J'ai écouté avec intérêt et respect mes collègues exprimer leur désaccord avec le texte du Gouvernement. En ce qui concerne l'état d'urgence, il est vrai que nous pourrions conserver la loi de 1955 avec tout ce qu'elle comporte de souvenirs et d'effets de circonstances. Elle a déjà été modifiée pour effacer les séquelles liées à une situation de guerre interne où la censure, par exemple, était autorisée. Cette loi continuera à évoluer, car elle constitue une réponse efficace aux menaces. L'enserrer dans un cadre constitutionnel pour en alourdir les effets, quand bien même cela limiterait la marge d'initiative du législateur, me paraît être un acte favorable aux libertés. On peut y introduire des dispositions limitatives, à l'image de ce qu'a fait l'Assemblée nationale.
Quant aux conditions d'ouverture de l'état d'urgence, faut-il substituer une expression plus précise à celle de « péril imminent » ? Le débat mérite d'être poursuivi.

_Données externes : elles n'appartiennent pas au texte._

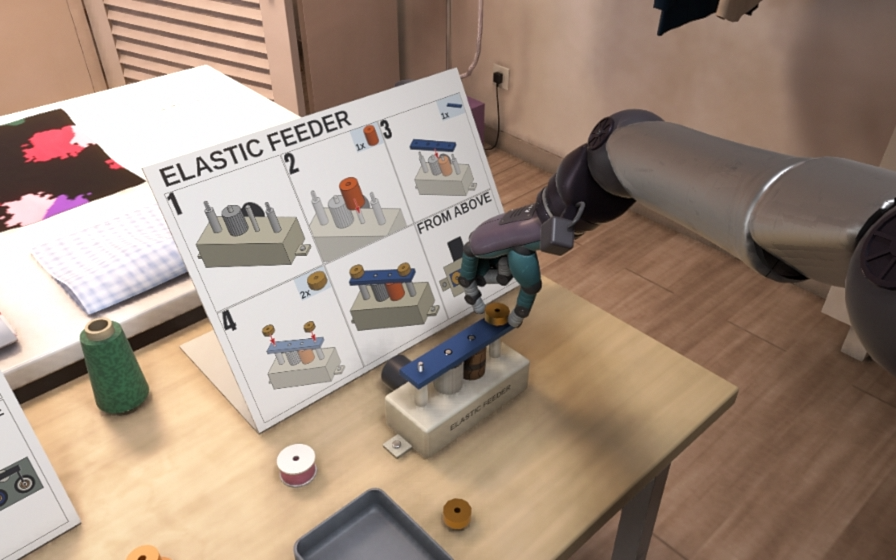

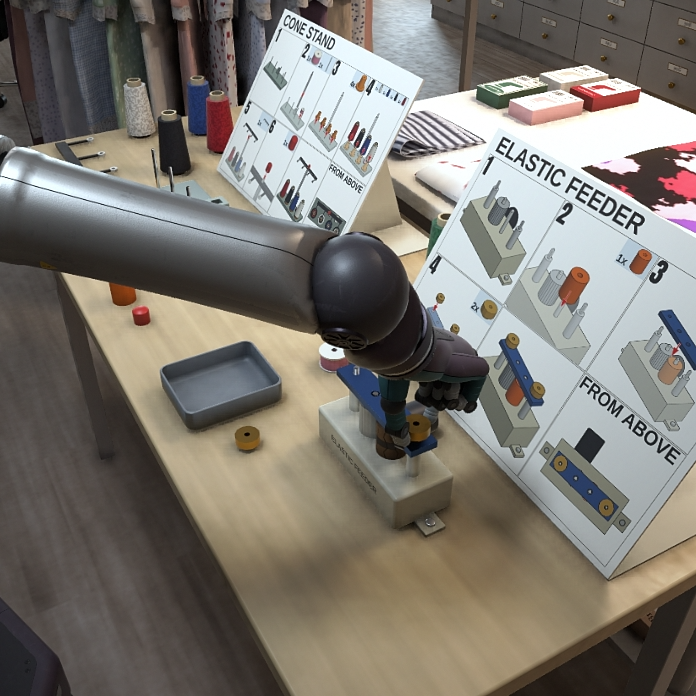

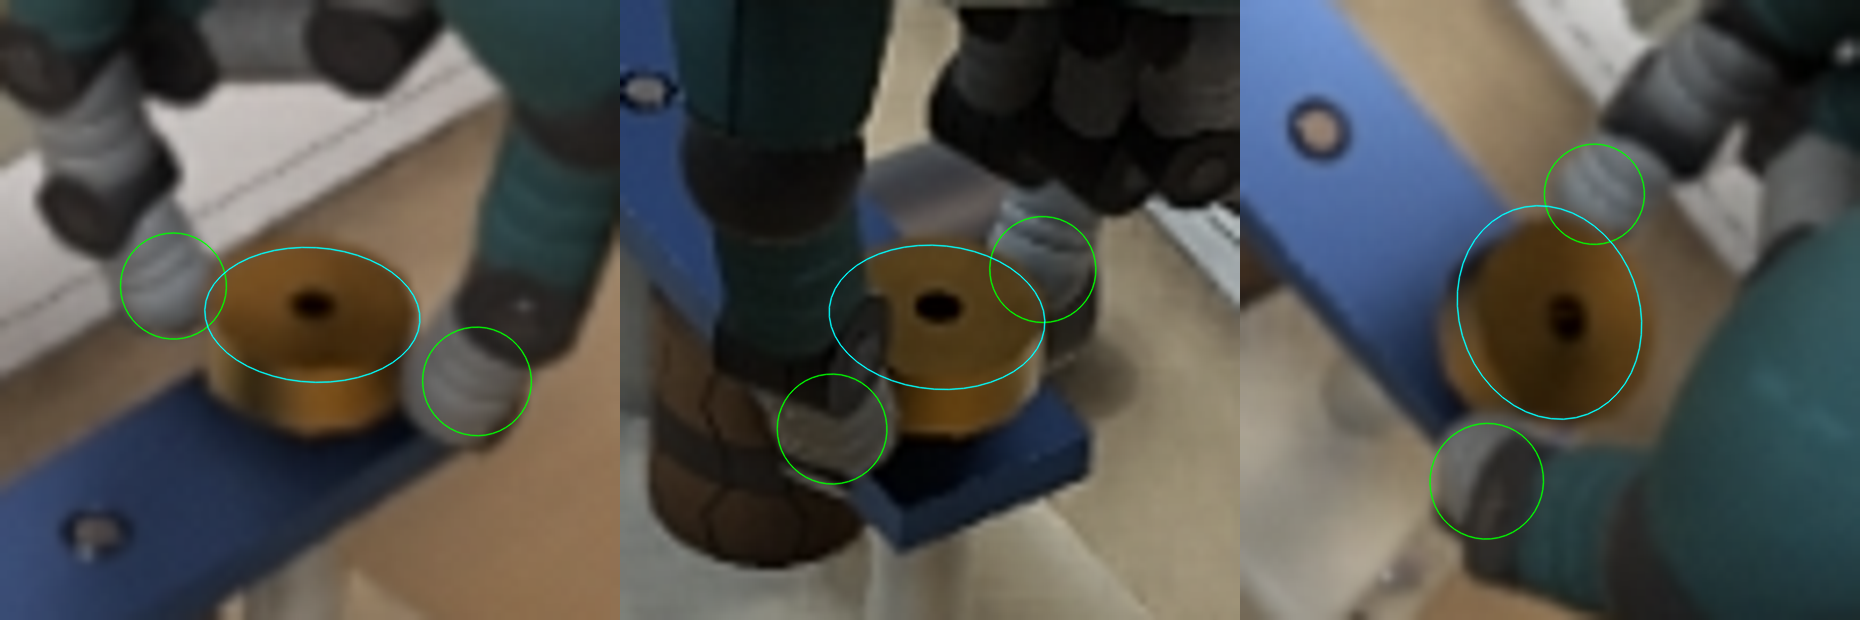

Pour l'instant, les expressions proposées n'apportent pas un cadre juridique plus contraignant. La notion de « péril grave imminent » a le mérite d'être claire. On peut introduire des mesures supplémentaires d'encadrement du législateur. Fixer des bornes à l'action de l'exécutif pendant l'état d'urgence, telle est la mission première de la Constitution. Qu'une loi ordinaire traite des pouvoirs de contrôle du Parlement sur l'exécutif, comme nous l'avons fait avec la loi du 20 novembre 2015, est d'ailleurs une anomalie !
Je reste préoccupé par les conséquences qui pourraient être tirées des positions de la conférence des premiers présidents de cours d'appel, portées par la voix du premier président de la Cour de cassation : on pourrait aller jusqu'à faire disparaître la notion de police administrative ! Si l'on place la protection des correspondances sous l'autorité du juge judiciaire, il n'y aura plus d'écoutes administratives possibles autrement que par l'autorisation d'un juge. J'invite mes collègues à se montrer conséquents.
Enfin, la déchéance de nationalité est une mission de l'État souverain. Je diverge de la position de Michel Mercier en ce que, de mon point de vue, l'autorité judiciaire s'exprime aussi au nom de l'État.